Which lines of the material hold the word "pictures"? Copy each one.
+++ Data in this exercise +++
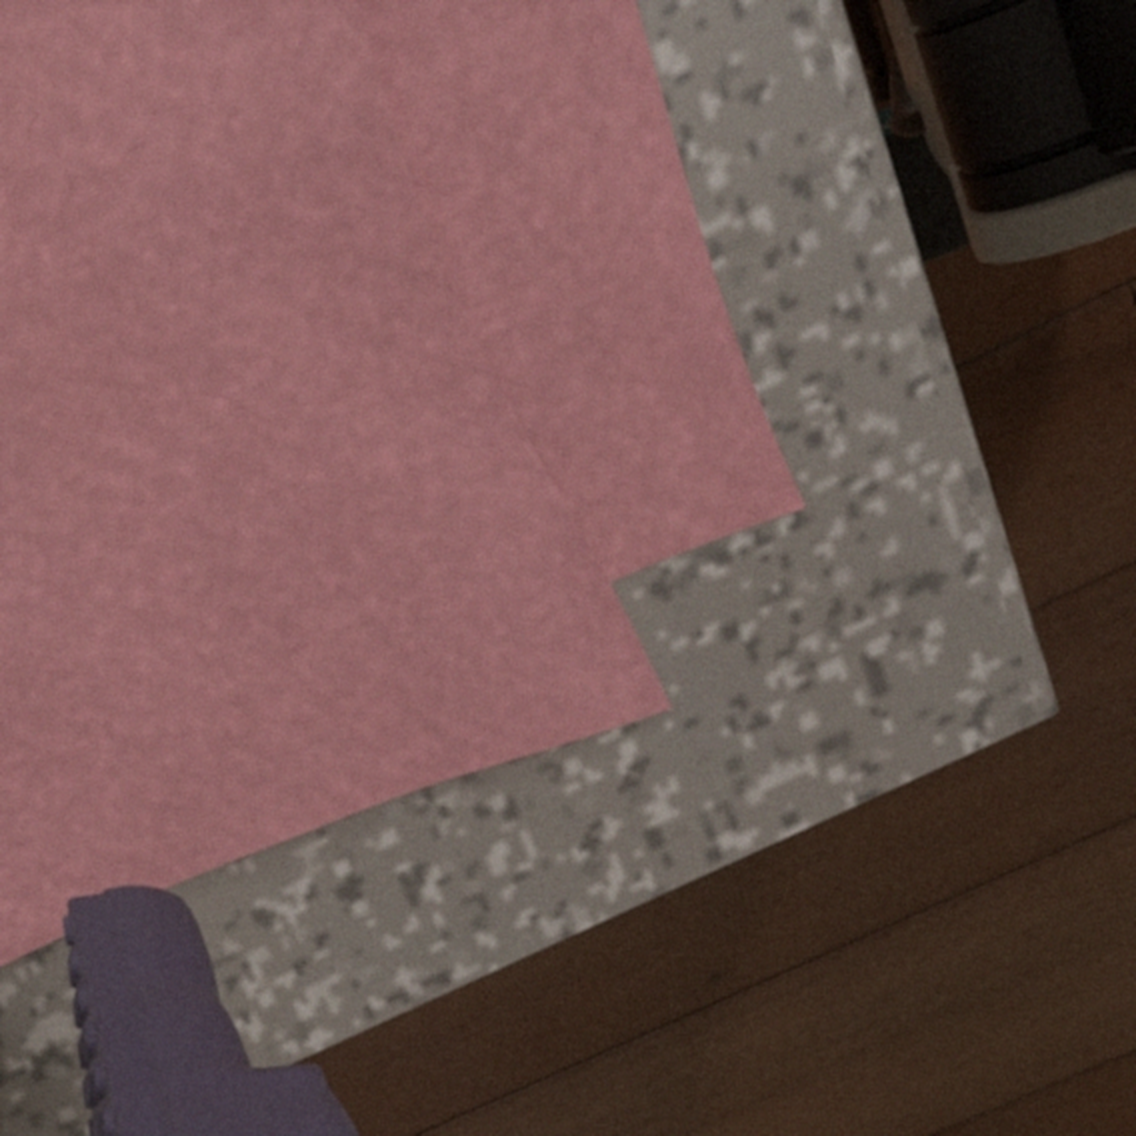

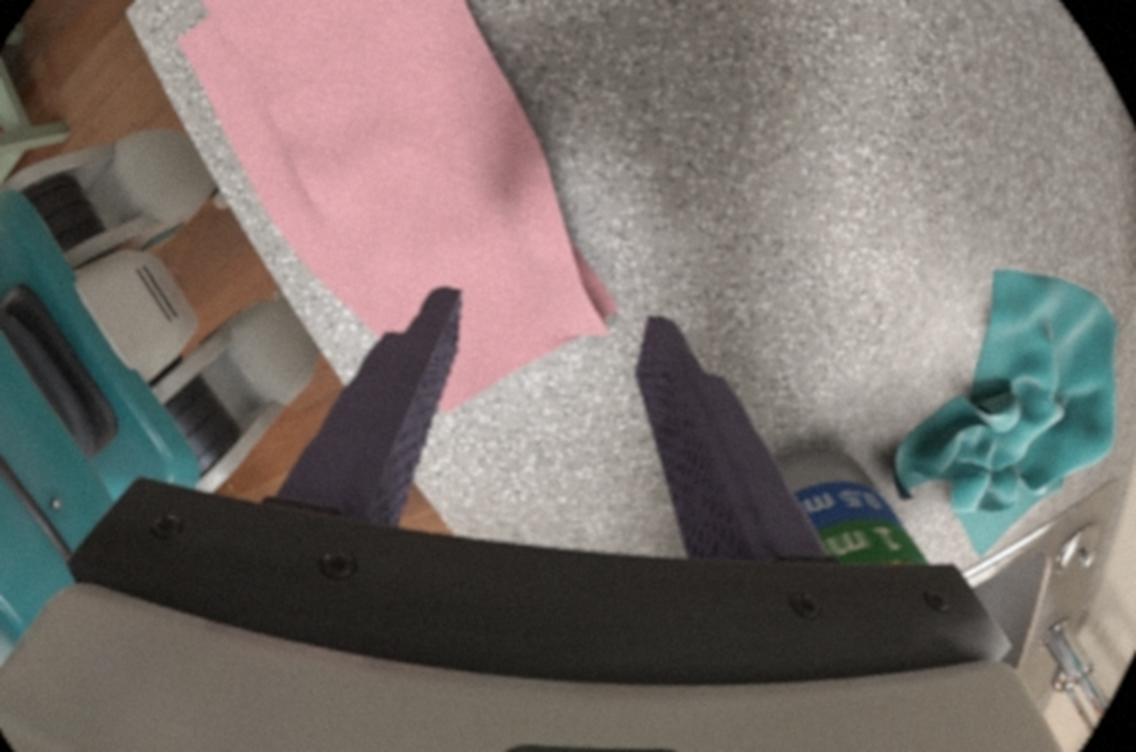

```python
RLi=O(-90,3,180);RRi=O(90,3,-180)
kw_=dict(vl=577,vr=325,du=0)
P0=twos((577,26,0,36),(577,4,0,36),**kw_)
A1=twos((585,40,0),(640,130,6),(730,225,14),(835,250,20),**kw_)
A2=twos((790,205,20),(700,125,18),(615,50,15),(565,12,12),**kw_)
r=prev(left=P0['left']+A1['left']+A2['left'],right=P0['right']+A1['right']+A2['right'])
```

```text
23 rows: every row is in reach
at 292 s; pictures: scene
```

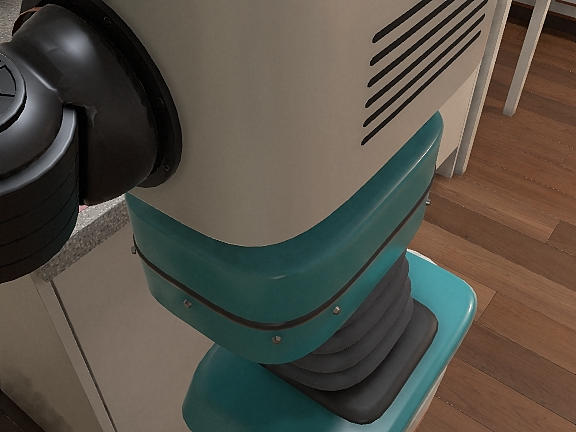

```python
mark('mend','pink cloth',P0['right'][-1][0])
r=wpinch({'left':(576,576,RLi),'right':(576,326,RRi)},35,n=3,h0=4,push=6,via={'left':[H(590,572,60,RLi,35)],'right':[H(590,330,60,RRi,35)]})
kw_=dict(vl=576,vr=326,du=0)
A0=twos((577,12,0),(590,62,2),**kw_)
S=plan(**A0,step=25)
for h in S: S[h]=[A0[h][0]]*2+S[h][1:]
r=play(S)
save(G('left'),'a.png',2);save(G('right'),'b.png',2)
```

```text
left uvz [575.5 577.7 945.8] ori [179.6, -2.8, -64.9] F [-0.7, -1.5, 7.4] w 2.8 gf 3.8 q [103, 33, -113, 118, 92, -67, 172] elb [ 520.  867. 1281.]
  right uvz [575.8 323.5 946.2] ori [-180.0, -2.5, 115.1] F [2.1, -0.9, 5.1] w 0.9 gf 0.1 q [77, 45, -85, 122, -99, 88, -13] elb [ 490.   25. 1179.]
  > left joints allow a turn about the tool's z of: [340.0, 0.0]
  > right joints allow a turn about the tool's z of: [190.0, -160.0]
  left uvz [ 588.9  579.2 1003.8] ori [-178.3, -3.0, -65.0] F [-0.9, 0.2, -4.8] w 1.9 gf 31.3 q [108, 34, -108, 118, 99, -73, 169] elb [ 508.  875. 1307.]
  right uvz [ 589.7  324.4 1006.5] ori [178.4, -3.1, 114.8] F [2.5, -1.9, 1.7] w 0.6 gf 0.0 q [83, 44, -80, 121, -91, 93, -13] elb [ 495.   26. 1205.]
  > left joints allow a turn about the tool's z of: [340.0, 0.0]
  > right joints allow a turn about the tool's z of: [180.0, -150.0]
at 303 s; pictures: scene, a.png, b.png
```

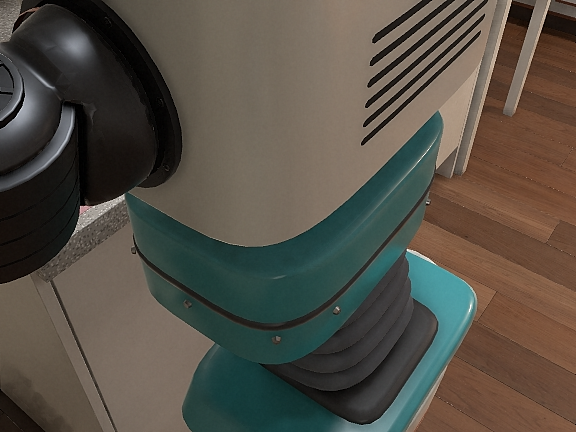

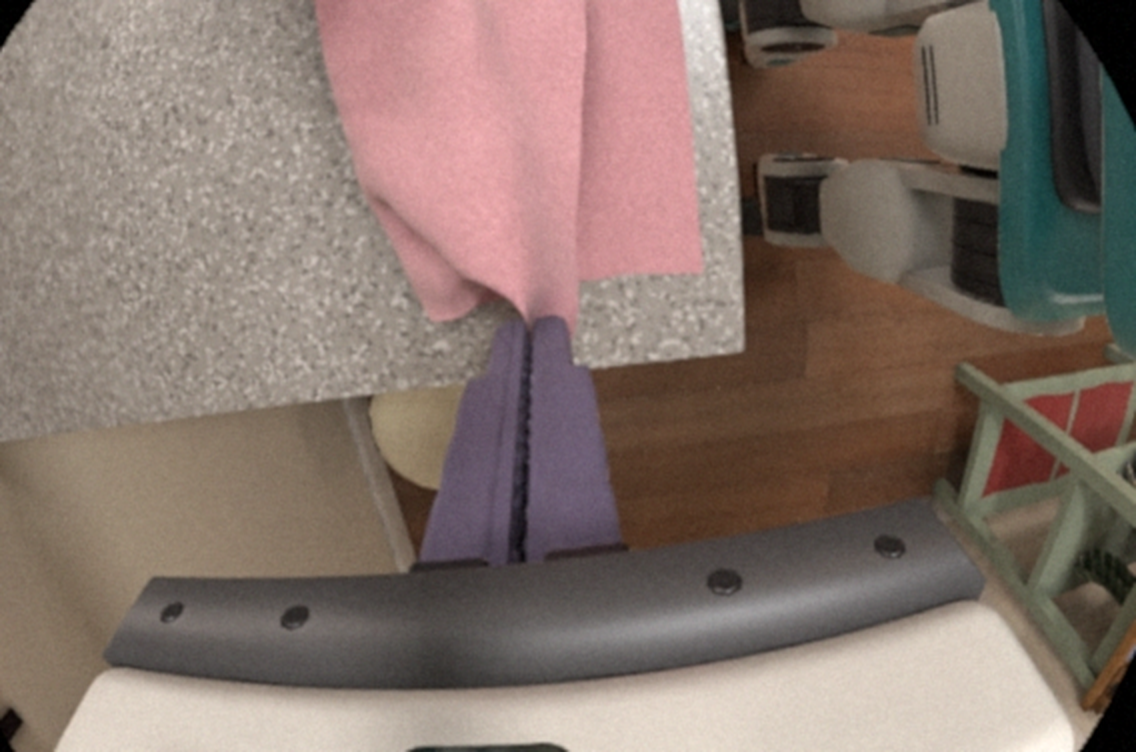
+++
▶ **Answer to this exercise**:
at 292 s; pictures: scene
at 303 s; pictures: scene, a.png, b.png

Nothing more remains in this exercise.